The Waterview Connection Project is the largest and most complex roading infrastructure project ever undertaken in New Zealand. The $1.4B project was the “final link” to connect two of the city’s busiest highways, the Northwestern and Southwestern Motorways (State Highways 16 and 20) to complete the city’s Western Ring Route - a motorway alternative to the west of congested State Highway 1 through the central city and across the Auckland Harbour Bridge.


At Waterview’s heart are two 2.4 km tunnels – each three lanes wide with an outside diameter of 14.41m excavated under residential suburbs, the country’s busiest arterial road and Auckland’s western rail corridor. The towering Great North Road Interchange (GNRI) at the north end of the tunnel completes the project and joins the Northwestern and Southwestern motorways.


The Waterview Connection is much more than joining two motorways for customers. The project delivered improvements to public transport links, safer local roads, more choices for walkers and cyclists, and a lasting community legacy with upgraded recreational and environmental amenities.

The project was delivered by the Well-Connected Alliance (WCA) – a team of New Zealand and international companies including: Fletcher Construction Infrastructure, McConnell Dowell Constructors, Japanese tunnel constructors Obayashi Corporation, Beca Infrastructure, Tonkin + Taylor and WSP. The project’s client, the NZ Transport Agency was also part of the WCA. During the life of the project, more than 11,000 people worked at Waterview.


The New Zealand Transport Agency acknowledged that the WCA’s community strategy had ‘lifted the bar’ for others involved in large scale infrastructure projects to follow.


Pip Hair, the Culture and Communication Director, said that one of the challenges was ensuring that the Alliance leaders were aligned in terms of being able to develop very quick and effective relationships with other people.


“The MBTI was perfect for us because it enables people to gain insights about themselves and with this self-awareness, what we found was that people were more able to work effectively with others, not just internally but with our customers and the people in the community.


Pip engaged Brian Lawrence to work with the Alliance Board and Senior Management Team to help them understand their own personality preferences and to leverage these in building positive relationships within the teams and between the Board and the Management Team.

Watch Pip talk about how the tool was used to good effect:

“The MBTI was perfect for us because it enables people to gain insights about themselves and with this self-awareness, what we found was that people were more able to work effectively with others, not just internally but with our customers and the people in the community.

“Just that sense of why people behave the way they do or how they think in a certain way and then using that knowledge to take a step back around our own self-awareness and then modifying our own styles to better connect with people.”


‘We spent quite a bit of time trying to find a practitioner who fit in with our open and collaborative culture. There are many people out there who are accredited in the MBTI Tool but we were very keen to find someone who was aligned as much as possible to our people, with construction and engineering in particular.


“We have found that Brian was a very good fit.

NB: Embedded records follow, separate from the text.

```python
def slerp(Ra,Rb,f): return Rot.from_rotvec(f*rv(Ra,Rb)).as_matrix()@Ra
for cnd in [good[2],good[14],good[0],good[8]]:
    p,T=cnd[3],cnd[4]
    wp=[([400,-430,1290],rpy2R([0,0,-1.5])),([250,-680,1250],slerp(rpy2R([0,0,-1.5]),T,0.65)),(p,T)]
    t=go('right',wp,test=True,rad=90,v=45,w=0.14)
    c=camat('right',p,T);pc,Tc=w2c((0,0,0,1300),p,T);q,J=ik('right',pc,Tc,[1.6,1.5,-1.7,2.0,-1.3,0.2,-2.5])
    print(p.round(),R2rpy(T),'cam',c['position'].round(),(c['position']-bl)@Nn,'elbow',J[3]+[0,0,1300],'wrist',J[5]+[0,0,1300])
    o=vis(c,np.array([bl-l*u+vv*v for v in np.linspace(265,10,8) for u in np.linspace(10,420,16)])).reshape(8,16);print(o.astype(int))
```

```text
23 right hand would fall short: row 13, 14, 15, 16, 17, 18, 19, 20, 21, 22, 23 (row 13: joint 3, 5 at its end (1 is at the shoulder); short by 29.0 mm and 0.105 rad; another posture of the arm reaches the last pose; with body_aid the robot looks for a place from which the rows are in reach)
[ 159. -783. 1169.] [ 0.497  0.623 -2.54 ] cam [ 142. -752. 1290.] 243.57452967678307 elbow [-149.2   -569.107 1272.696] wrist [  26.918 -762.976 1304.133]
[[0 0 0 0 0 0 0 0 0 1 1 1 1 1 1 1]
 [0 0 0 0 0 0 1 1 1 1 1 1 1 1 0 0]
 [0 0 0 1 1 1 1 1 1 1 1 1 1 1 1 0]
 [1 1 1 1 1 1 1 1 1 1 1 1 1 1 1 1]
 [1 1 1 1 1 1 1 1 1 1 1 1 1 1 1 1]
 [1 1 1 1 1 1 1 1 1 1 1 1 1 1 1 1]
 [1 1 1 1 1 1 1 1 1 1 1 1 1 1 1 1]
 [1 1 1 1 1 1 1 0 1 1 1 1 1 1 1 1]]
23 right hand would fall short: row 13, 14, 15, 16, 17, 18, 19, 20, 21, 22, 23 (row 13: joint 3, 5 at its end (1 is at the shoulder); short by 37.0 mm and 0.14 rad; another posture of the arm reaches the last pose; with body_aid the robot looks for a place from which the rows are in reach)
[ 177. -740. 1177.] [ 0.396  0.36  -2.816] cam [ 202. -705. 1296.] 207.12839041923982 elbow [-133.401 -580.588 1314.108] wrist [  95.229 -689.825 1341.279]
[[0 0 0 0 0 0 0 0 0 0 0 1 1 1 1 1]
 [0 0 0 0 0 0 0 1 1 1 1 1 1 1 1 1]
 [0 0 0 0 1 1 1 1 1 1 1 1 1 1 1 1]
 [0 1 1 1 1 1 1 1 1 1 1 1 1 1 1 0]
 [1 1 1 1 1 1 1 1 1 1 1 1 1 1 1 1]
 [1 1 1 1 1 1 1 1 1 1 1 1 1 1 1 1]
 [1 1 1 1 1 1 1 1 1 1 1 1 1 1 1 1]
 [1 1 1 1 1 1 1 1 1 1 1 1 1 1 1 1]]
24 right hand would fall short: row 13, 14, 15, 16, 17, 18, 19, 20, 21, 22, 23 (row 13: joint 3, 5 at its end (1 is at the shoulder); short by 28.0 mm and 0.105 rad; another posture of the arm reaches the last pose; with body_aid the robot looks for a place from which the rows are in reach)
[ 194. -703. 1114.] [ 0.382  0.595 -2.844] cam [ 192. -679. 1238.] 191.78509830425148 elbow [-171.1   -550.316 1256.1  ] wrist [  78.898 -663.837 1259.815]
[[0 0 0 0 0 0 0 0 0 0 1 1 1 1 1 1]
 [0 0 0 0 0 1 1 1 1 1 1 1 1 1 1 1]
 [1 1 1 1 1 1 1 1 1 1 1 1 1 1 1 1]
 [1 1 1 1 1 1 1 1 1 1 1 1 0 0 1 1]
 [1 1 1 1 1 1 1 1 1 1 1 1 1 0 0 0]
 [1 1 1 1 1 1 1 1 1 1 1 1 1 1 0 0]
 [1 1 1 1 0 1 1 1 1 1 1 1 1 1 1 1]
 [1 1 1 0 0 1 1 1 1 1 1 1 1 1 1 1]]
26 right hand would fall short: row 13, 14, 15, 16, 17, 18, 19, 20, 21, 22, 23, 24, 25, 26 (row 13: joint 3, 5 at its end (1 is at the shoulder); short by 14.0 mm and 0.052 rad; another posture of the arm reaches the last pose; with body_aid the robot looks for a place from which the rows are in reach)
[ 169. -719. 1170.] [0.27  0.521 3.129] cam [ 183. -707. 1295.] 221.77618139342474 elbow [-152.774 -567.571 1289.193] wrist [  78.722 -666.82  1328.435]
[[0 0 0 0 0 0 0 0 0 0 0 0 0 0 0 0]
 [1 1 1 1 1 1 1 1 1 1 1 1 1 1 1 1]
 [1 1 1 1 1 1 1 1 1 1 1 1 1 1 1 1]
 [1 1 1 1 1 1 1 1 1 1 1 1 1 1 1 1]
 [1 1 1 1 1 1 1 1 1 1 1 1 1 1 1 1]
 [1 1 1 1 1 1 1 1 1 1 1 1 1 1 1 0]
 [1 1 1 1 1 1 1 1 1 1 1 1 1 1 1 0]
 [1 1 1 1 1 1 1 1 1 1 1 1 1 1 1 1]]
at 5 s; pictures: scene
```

He has a calm and considered approach but is also dynamic in terms of being able to challenge and its that challenge, I think, that ‘caring candour’, that way of being able to have those sorts of conversations that make you reflect on why you’re doing what you’re doing and what a better outcome could be, were useful for us in our Alliance."


Brian worked with multiple levels of the Alliance running team workshops and conducting coaching sessions with the Board and Alliance Management Team as well as working with supervisors and engineers on the Construction teams and the Communication and Stakeholder team.